SHAPIRO: I've heard songwriters talk about the challenge of writing about love because it's an experience that everybody has had and everybody has written about, and how do you say something new about it? And parenting seems to have some things in common with that.
BIRBIGLIA: (Laughter) Yeah.
SHAPIRO: Was - were you confident that you had something new to say about parenting, that you could come to it from an angle that had not been approached a hundred times?
BIRBIGLIA: No, no. As a matter of fact, I wasn't confident. And the first real pop of my balloon was the first time I performed some of this material at a college. It was fine. Like, I won't say, like, I bombed, but I was like, this is not connecting the same way it's connecting with, like, people in their late 20s and middle age. There was this realization. These people not only don't have kids - most of them; they don't even know anyone who has kids.
BIRBIGLIA: They don't even relate to the idea of even, like, you know, how could that even - you know...
SHAPIRO: Right, the anxieties of parenting are totally foreign to them.
BIRBIGLIA: Completely foreign. And so I called my agent and I said, hey, just book me at a ton of colleges because I want to...
SHAPIRO: Oh, wow. Interesting. So you leaned into that.
BIRBIGLIA: Yeah, I want to crack this.
SHAPIRO: Oh, that's so surprising.
BIRBIGLIA: I want to figure out - and so then that's when I came up with the metaphor that opens the show, which is I - it's sort of a - the opening is sort of a love letter to my couch...
BIRBIGLIA: ...And my relationship with my couch through my 20s.

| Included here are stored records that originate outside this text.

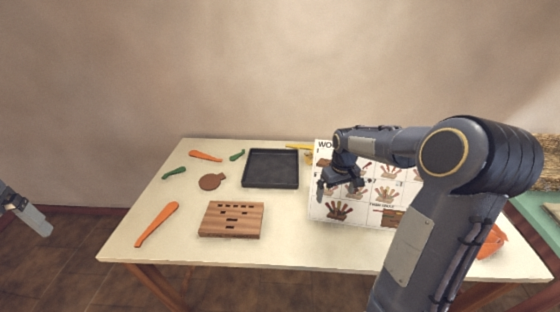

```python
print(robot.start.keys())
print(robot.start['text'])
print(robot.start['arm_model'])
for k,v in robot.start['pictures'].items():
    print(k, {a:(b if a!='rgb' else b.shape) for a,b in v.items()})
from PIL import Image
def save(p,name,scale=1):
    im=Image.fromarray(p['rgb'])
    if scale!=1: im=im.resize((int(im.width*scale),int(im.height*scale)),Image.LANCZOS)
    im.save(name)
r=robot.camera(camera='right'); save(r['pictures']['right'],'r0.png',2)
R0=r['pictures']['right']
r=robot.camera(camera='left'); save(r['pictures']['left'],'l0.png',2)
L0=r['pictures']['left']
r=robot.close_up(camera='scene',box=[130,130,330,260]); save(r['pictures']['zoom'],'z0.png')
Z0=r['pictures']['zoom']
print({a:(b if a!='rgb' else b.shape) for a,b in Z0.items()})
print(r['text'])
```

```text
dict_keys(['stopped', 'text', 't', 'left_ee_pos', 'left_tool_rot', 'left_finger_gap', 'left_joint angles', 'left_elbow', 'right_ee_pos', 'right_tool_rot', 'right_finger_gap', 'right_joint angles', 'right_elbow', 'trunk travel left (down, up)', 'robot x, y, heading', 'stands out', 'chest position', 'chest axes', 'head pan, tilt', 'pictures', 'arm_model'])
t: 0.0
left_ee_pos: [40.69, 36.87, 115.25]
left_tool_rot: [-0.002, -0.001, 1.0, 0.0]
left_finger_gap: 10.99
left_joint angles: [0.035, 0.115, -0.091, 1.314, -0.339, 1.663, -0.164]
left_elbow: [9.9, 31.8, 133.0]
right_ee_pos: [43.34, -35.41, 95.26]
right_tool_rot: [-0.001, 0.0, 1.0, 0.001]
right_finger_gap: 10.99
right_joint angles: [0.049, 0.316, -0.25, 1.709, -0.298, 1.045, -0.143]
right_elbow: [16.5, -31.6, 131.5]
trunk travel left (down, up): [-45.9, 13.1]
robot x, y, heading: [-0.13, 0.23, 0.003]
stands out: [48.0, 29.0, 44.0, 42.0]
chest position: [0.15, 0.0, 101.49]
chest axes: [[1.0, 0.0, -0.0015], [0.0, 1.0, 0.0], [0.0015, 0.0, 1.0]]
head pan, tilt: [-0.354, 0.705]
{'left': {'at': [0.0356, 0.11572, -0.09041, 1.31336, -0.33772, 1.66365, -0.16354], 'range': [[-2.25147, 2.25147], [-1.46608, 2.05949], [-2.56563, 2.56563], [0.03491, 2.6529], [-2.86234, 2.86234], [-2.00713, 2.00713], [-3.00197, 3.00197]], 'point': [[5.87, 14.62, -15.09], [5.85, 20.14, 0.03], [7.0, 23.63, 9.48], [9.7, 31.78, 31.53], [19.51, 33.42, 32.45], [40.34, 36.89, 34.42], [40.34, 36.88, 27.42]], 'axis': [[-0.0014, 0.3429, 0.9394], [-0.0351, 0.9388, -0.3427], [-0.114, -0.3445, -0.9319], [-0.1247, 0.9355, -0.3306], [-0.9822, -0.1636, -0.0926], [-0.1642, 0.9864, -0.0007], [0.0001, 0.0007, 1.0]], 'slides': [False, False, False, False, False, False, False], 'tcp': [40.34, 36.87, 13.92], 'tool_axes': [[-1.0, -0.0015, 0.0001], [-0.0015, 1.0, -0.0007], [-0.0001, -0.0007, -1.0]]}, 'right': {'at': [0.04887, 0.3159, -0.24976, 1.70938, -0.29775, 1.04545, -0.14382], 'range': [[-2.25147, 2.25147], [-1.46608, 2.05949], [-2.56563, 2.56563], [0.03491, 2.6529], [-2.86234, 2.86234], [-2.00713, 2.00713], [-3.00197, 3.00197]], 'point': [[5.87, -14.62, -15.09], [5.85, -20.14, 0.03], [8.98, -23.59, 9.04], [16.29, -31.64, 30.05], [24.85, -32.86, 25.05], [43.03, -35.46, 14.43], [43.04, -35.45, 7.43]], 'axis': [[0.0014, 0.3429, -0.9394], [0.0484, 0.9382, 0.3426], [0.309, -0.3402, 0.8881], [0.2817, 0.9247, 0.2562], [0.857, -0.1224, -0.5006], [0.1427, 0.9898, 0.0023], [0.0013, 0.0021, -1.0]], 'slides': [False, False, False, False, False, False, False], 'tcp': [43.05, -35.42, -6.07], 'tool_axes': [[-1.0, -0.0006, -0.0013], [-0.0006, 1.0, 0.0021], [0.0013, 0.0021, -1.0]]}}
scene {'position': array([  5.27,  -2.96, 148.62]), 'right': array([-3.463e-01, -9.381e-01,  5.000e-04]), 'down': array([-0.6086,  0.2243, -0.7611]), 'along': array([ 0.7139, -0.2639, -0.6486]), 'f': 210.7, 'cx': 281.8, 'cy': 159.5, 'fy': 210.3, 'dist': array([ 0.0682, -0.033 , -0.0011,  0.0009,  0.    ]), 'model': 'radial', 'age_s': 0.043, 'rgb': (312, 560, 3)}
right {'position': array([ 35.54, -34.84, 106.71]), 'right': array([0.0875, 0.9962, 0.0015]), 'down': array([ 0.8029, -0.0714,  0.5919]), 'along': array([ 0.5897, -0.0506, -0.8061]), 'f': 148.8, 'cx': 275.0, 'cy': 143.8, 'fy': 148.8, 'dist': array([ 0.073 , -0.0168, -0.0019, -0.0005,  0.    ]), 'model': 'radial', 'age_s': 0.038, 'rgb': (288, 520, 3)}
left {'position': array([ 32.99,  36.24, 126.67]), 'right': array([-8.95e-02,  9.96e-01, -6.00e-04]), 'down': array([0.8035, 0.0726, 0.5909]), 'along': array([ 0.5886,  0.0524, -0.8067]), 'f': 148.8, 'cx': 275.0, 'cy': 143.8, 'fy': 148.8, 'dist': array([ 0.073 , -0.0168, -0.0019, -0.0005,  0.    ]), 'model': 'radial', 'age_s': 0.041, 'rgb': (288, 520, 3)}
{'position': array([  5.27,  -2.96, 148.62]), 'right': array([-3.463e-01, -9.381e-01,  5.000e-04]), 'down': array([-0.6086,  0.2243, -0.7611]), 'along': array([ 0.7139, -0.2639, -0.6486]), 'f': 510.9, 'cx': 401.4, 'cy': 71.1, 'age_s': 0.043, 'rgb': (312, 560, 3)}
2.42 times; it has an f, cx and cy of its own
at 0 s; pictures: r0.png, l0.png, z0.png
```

(SOUNDBITE OF PLAY, "THE NEW ONE")
BIRBIGLIA: I was like, I'm a [expletive] man. I'm going to buy a [expletive] couch. And then I went to a department store, and I was like, wait - how much is it?
BIRBIGLIA: A thousand dollars? Is there going to be a sale? This is the sale? Do you think you might go out of business at some point? You are going out of business?

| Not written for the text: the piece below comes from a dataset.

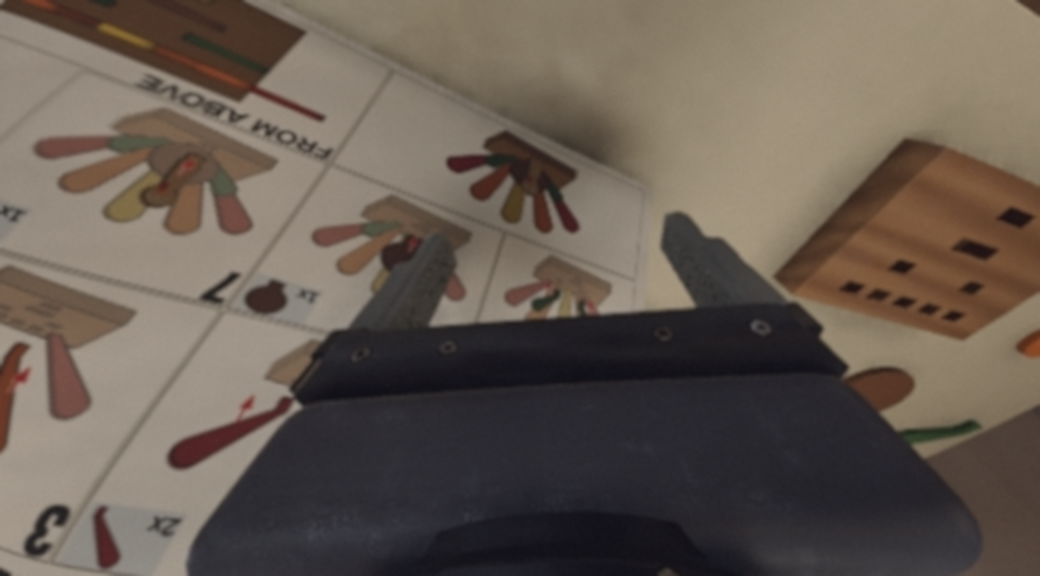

BIRBIGLIA: And then once I did that, college kids got on board...
SHAPIRO: Yeah. Right. Wow.
BIRBIGLIA: ...With this show that was about having a kid.
BIRBIGLIA: Which is - they don't know anything about.

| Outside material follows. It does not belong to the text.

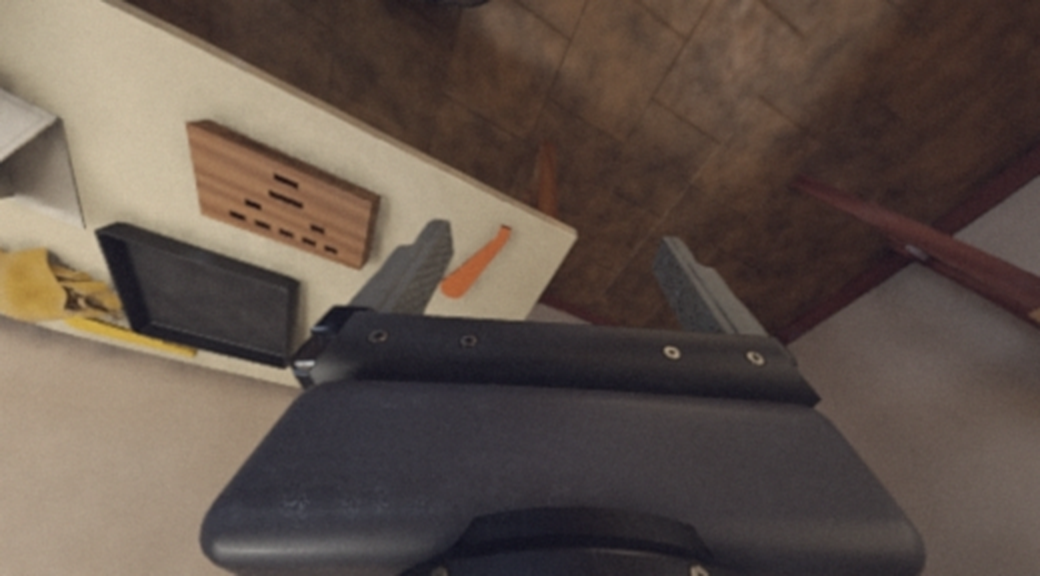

SHAPIRO: Setting aside the content of the show for a minute, you've been off-Broadway a bunch of times.
SHAPIRO: This is your first time on Broadway.
SHAPIRO: Congratulations on that.
SHAPIRO: Does it feel different? What is different about it?
BIRBIGLIA: Well, I feel more exposed because it's so much more - so many more people.
SHAPIRO: Just like a bigger house, you mean - more seats.
BIRBIGLIA: Yeah. So it's like a, you know, thousand people a night or so. I don't know. I mean, it feels like mainstream in this way that I, like, never really aspired to be, yet it feels right because - I didn't mean for this to happen, but it has the most wide appeal in terms of, like, ages and types of people.
SHAPIRO: You mean this show compared to your other shows.
BIRBIGLIA: Yeah. So, like, I think, like - for example, it's like, 16-year-olds come sometimes with their parents and even the grandparents. The parents look at their kids like, see what we did?
BIRBIGLIA: And the kids look at their parents like, oh, you did that?
SHAPIRO: And did you feel that way about me?
BIRBIGLIA: And did you feel that way about me? Which is a real crazy thought.
SHAPIRO: Mike, thanks a lot for coming to the studio.
BIRBIGLIA: Thank you. Thanks for having me.
SHAPIRO: That's Mike Birbiglia from last year. His show "The New One" is no longer on Broadway but is available to stream on Netflix.
(SOUNDBITE OF SONG, "STAY UP LATE")
THE TALKING HEADS: (Singing) There he is, fast asleep.